Photographed by Ray Ng
Bill Inmon's Data Warehouse 2.0 tackles industry trends, unstructured data and the data lifecycle
Of all the mainstream business technologies, classic data warehousing might well be considered the least evolved in terms of practice and approach. And while data warehousing continues to spread as a foundational technology, the availability of information and speed of change have led businesses to add operational data strategies to the data warehouse mix - something the textbook writers didn't originally envision. So it might well be left to one of the fathers of the industry to update the definition of the data warehouse. That person is Bill Inmon, president of Inmon Data Systems. His model - called Data Warehouse 2.0 - is delivered with a complete architecture, outright enthusiasm - and a little ambivalence. You'll find the technical details in Inmon's recent articles in DM Review and at his Web site, www.inmoncif.com; more recently, DM Review Editorial Director Jim Ericson spoke with Bill Inmon for a philosophical take on DW 2.0.
DMR: Why do we need Data Warehouse 2.0?
Bill Inmon: There are two reasons for DW 2.0 - the first is for the integrity of the definition because I feel there are too many definitions floating around. The second reason is the need for a vision for the future of data warehousing, which I believe a lot of people in the industry have wrong. It came from confusion and from vendors trying to sell products. There were people building transactional systems they were calling a data warehouse; people building federated versions of a data warehouse; people building data marts that they were calling a data warehouse. Those are just some of the renditions.
DMR: What are the main distinctions between DW 2.0 and DW 1.0?

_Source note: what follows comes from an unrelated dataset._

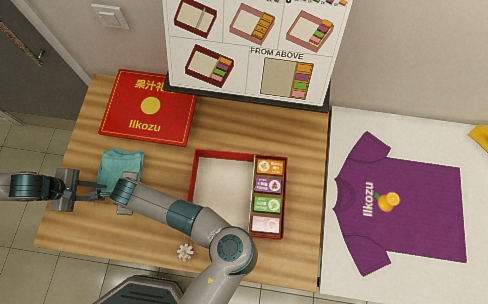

BI: The first major distinction is that the DW 1.0 never recognized the lifecycle of data within the corporation. DW 1.0 said, "Here's some data." DW 2.0 says, "Here's the data; it has a lifecycle, and each of the different portions of the lifecycle have unique characteristics." The second major difference between DW 1.0 and 2.0 is the recognition that unstructured data and structured data should both contribute to the data warehouse. There is a wealth of information in the world of unstructured technology, but it has to be built properly for the data warehouse.

DMR: We'll get to unstructured data in a moment. First, your DW 2.0 model adds an "interactive" zone to address systems that don't meet the definition of a data warehouse. Is this a concession to the need to leverage operational data?

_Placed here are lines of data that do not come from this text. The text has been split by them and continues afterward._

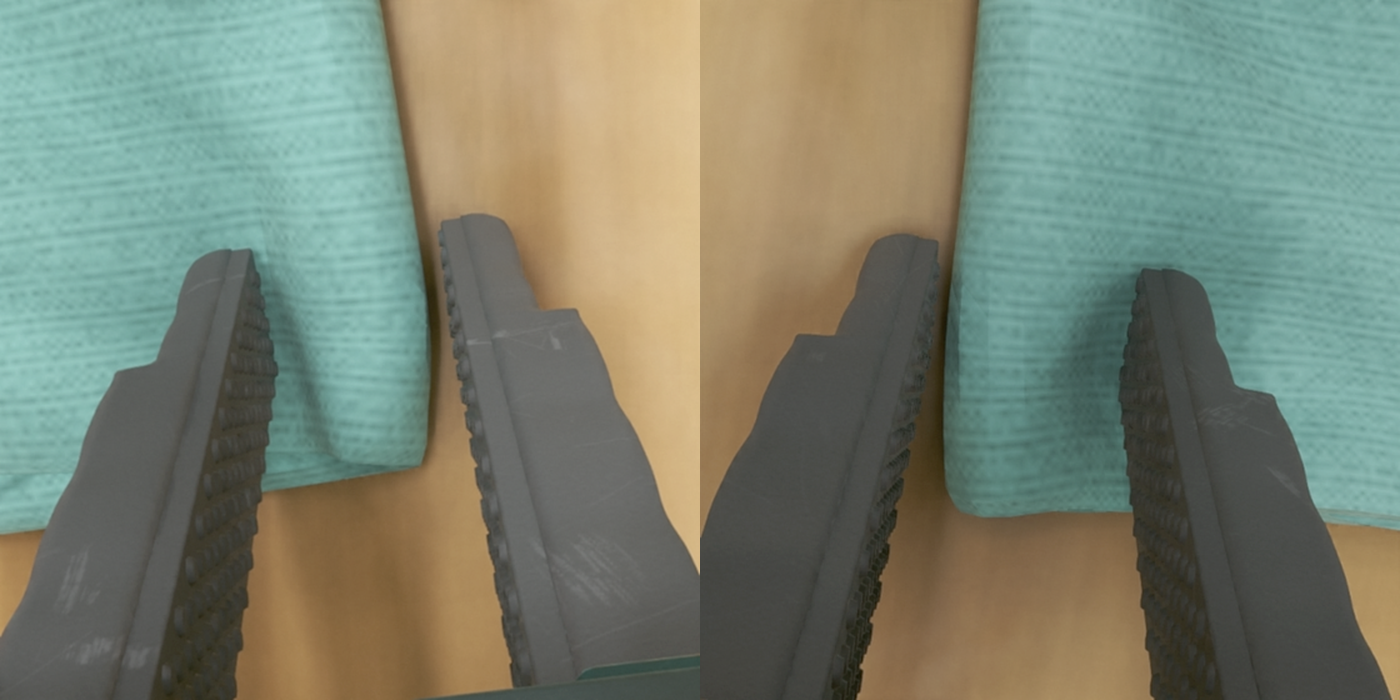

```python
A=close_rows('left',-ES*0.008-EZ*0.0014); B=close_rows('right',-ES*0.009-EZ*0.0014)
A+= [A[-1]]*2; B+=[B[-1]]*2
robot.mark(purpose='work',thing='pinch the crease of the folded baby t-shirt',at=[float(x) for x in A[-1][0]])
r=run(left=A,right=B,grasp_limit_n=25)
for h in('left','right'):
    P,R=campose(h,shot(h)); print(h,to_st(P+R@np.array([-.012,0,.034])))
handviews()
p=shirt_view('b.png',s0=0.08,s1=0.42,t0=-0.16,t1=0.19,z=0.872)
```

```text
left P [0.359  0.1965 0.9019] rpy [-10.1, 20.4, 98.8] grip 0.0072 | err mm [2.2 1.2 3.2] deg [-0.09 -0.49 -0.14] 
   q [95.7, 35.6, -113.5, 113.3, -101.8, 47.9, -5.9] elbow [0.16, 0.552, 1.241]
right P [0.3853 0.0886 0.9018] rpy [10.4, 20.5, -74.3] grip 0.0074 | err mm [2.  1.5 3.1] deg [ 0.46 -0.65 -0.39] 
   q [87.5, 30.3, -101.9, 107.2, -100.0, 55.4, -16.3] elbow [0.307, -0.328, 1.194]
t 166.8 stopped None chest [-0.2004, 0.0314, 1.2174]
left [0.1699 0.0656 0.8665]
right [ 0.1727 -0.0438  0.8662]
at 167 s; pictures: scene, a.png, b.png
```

BI: Well, DW 1.0 was never meant to do transactional processing. Yet certain vendors have something called an "active data warehouse," and they insist on doing transaction processing in the data warehouse. So, if we're going to be doing transaction processing in the data warehouse, let's at least do it with recognition of the architectural principles that are needed for both data warehousing and transaction processing.
DMR: But you're not sold on the idea of collecting near real-time operational information and aligning it with historical information?
BI: This was never the intent of a data warehouse. We've always recognized the need for operational reporting and operational analytical processing; it's just that it was in a different bucket. Some vendors are trying to say there should be one source of data for all reporting. That has never been true. But, if you're going to do transaction processing in the data warehouse, do it in the interactive sector where you can meet the architectural necessities.
DMR: How does this new interactive zone work in the context of the classic "integrated" data warehouse?
BI: It eliminates the confusion of technology. In the interactive sector, there is a whole art to getting good, high-performance processing in a transaction environment. You've got to mold transactions a certain way. You need transaction and data integrity; you need queue management. In the integrated technology, you're able to store a lot more data. You don't have to worry about transaction workload in terms of uniformity; you don't have to worry as much about queue management. By having the sectors separate, you're able to apply different technologies that are optimized on different things. The notion of the system of record in DW 2.0 is of data that is spread over different sectors. Part of the system of record is in one sector, another part is in another sector and so on. It's important, but in the grand scheme of things, it's rather minor; for all practical purposes the integrated sector is the old classical data warehouse.

DMR: Getting to unstructured data, the holy grail of DW 2.0 seems to be the idea of "structuring" text and making it available in the interactive zone of the data warehouse.
BI: That is correct, and we have been working on this for about three years. Right now, technology is divided into camps. In structured technology, you've got products like Business Objects, Oracle and DB2; in the unstructured world you have products like ClearForest, Convera and Documentum. The idea is to bring unstructured data to where you can leverage an analytical technology that's already in place. But, if you just proceed with the idea of bringing unstructured data to the structured world, you're building a data junkyard. You need to integrate textual data before you bring it into the structured environment. So we're definitely not talking about a search engine; we're talking about a textual integration engine.